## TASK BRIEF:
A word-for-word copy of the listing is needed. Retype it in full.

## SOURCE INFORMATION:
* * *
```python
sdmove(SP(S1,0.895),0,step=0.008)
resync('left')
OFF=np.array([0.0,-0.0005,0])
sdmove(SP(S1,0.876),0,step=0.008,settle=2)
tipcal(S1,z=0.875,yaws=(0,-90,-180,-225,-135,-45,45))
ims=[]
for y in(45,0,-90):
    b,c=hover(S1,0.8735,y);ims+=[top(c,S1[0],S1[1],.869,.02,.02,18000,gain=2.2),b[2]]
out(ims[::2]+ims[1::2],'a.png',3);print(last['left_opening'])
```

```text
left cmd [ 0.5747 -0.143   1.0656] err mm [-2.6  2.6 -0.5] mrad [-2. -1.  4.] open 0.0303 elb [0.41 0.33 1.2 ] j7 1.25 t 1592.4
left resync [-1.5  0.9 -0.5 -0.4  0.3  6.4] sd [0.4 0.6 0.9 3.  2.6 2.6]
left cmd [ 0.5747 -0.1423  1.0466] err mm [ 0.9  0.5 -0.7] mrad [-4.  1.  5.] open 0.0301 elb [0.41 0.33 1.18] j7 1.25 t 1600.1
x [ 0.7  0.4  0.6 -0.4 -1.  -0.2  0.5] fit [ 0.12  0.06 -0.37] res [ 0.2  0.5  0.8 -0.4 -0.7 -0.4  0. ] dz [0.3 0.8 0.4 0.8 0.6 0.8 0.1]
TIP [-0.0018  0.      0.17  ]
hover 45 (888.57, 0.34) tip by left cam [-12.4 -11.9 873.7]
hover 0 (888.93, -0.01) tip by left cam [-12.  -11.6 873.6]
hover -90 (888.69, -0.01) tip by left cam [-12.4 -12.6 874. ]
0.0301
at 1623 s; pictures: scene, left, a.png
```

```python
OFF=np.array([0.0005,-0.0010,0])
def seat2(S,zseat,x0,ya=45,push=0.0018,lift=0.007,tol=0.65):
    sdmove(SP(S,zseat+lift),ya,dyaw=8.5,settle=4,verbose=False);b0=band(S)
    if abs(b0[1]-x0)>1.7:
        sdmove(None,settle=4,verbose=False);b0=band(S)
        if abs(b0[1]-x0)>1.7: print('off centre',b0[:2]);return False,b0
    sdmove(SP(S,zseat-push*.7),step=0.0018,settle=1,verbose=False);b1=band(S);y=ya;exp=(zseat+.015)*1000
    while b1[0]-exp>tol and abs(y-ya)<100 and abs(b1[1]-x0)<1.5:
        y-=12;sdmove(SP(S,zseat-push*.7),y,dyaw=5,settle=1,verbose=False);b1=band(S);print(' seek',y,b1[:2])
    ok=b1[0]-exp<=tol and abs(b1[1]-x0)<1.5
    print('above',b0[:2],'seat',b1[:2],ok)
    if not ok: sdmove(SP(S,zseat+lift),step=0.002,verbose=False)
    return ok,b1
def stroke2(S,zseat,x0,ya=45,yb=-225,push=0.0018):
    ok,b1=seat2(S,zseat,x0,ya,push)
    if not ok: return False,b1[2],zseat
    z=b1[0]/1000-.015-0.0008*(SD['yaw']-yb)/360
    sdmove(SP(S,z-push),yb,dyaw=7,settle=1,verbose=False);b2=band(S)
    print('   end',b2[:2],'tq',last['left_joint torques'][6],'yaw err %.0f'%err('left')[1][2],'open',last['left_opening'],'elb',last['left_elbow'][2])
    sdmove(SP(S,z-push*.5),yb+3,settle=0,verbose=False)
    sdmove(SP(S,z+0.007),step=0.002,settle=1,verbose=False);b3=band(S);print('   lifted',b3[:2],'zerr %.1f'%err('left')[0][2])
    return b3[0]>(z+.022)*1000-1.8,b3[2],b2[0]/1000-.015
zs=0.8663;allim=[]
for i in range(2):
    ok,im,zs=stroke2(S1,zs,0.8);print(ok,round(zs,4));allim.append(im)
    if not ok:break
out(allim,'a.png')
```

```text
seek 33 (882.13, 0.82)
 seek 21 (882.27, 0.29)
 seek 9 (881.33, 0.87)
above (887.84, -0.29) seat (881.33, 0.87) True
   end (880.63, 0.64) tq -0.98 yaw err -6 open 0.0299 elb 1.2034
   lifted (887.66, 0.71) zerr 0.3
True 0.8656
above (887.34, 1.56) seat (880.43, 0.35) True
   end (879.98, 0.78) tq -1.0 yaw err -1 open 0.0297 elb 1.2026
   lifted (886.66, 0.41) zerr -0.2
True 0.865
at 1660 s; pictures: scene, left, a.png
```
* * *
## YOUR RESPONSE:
```python
sdmove(SP(S1,0.895),0,step=0.008)
resync('left')
OFF=np.array([0.0,-0.0005,0])
sdmove(SP(S1,0.876),0,step=0.008,settle=2)
tipcal(S1,z=0.875,yaws=(0,-90,-180,-225,-135,-45,45))
ims=[]
for y in(45,0,-90):
    b,c=hover(S1,0.8735,y);ims+=[top(c,S1[0],S1[1],.869,.02,.02,18000,gain=2.2),b[2]]
out(ims[::2]+ims[1::2],'a.png',3);print(last['left_opening'])
```

```text
left cmd [ 0.5747 -0.143   1.0656] err mm [-2.6  2.6 -0.5] mrad [-2. -1.  4.] open 0.0303 elb [0.41 0.33 1.2 ] j7 1.25 t 1592.4
left resync [-1.5  0.9 -0.5 -0.4  0.3  6.4] sd [0.4 0.6 0.9 3.  2.6 2.6]
left cmd [ 0.5747 -0.1423  1.0466] err mm [ 0.9  0.5 -0.7] mrad [-4.  1.  5.] open 0.0301 elb [0.41 0.33 1.18] j7 1.25 t 1600.1
x [ 0.7  0.4  0.6 -0.4 -1.  -0.2  0.5] fit [ 0.12  0.06 -0.37] res [ 0.2  0.5  0.8 -0.4 -0.7 -0.4  0. ] dz [0.3 0.8 0.4 0.8 0.6 0.8 0.1]
TIP [-0.0018  0.      0.17  ]
hover 45 (888.57, 0.34) tip by left cam [-12.4 -11.9 873.7]
hover 0 (888.93, -0.01) tip by left cam [-12.  -11.6 873.6]
hover -90 (888.69, -0.01) tip by left cam [-12.4 -12.6 874. ]
0.0301
at 1623 s; pictures: scene, left, a.png
```

```python
OFF=np.array([0.0005,-0.0010,0])
def seat2(S,zseat,x0,ya=45,push=0.0018,lift=0.007,tol=0.65):
    sdmove(SP(S,zseat+lift),ya,dyaw=8.5,settle=4,verbose=False);b0=band(S)
    if abs(b0[1]-x0)>1.7:
        sdmove(None,settle=4,verbose=False);b0=band(S)
        if abs(b0[1]-x0)>1.7: print('off centre',b0[:2]);return False,b0
    sdmove(SP(S,zseat-push*.7),step=0.0018,settle=1,verbose=False);b1=band(S);y=ya;exp=(zseat+.015)*1000
    while b1[0]-exp>tol and abs(y-ya)<100 and abs(b1[1]-x0)<1.5:
        y-=12;sdmove(SP(S,zseat-push*.7),y,dyaw=5,settle=1,verbose=False);b1=band(S);print(' seek',y,b1[:2])
    ok=b1[0]-exp<=tol and abs(b1[1]-x0)<1.5
    print('above',b0[:2],'seat',b1[:2],ok)
    if not ok: sdmove(SP(S,zseat+lift),step=0.002,verbose=False)
    return ok,b1
def stroke2(S,zseat,x0,ya=45,yb=-225,push=0.0018):
    ok,b1=seat2(S,zseat,x0,ya,push)
    if not ok: return False,b1[2],zseat
    z=b1[0]/1000-.015-0.0008*(SD['yaw']-yb)/360
    sdmove(SP(S,z-push),yb,dyaw=7,settle=1,verbose=False);b2=band(S)
    print('   end',b2[:2],'tq',last['left_joint torques'][6],'yaw err %.0f'%err('left')[1][2],'open',last['left_opening'],'elb',last['left_elbow'][2])
    sdmove(SP(S,z-push*.5),yb+3,settle=0,verbose=False)
    sdmove(SP(S,z+0.007),step=0.002,settle=1,verbose=False);b3=band(S);print('   lifted',b3[:2],'zerr %.1f'%err('left')[0][2])
    return b3[0]>(z+.022)*1000-1.8,b3[2],b2[0]/1000-.015
zs=0.8663;allim=[]
for i in range(2):
    ok,im,zs=stroke2(S1,zs,0.8);print(ok,round(zs,4));allim.append(im)
    if not ok:break
out(allim,'a.png')
```

```text
seek 33 (882.13, 0.82)
 seek 21 (882.27, 0.29)
 seek 9 (881.33, 0.87)
above (887.84, -0.29) seat (881.33, 0.87) True
   end (880.63, 0.64) tq -0.98 yaw err -6 open 0.0299 elb 1.2034
   lifted (887.66, 0.71) zerr 0.3
True 0.8656
above (887.34, 1.56) seat (880.43, 0.35) True
   end (879.98, 0.78) tq -1.0 yaw err -1 open 0.0297 elb 1.2026
   lifted (886.66, 0.41) zerr -0.2
True 0.865
at 1660 s; pictures: scene, left, a.png
```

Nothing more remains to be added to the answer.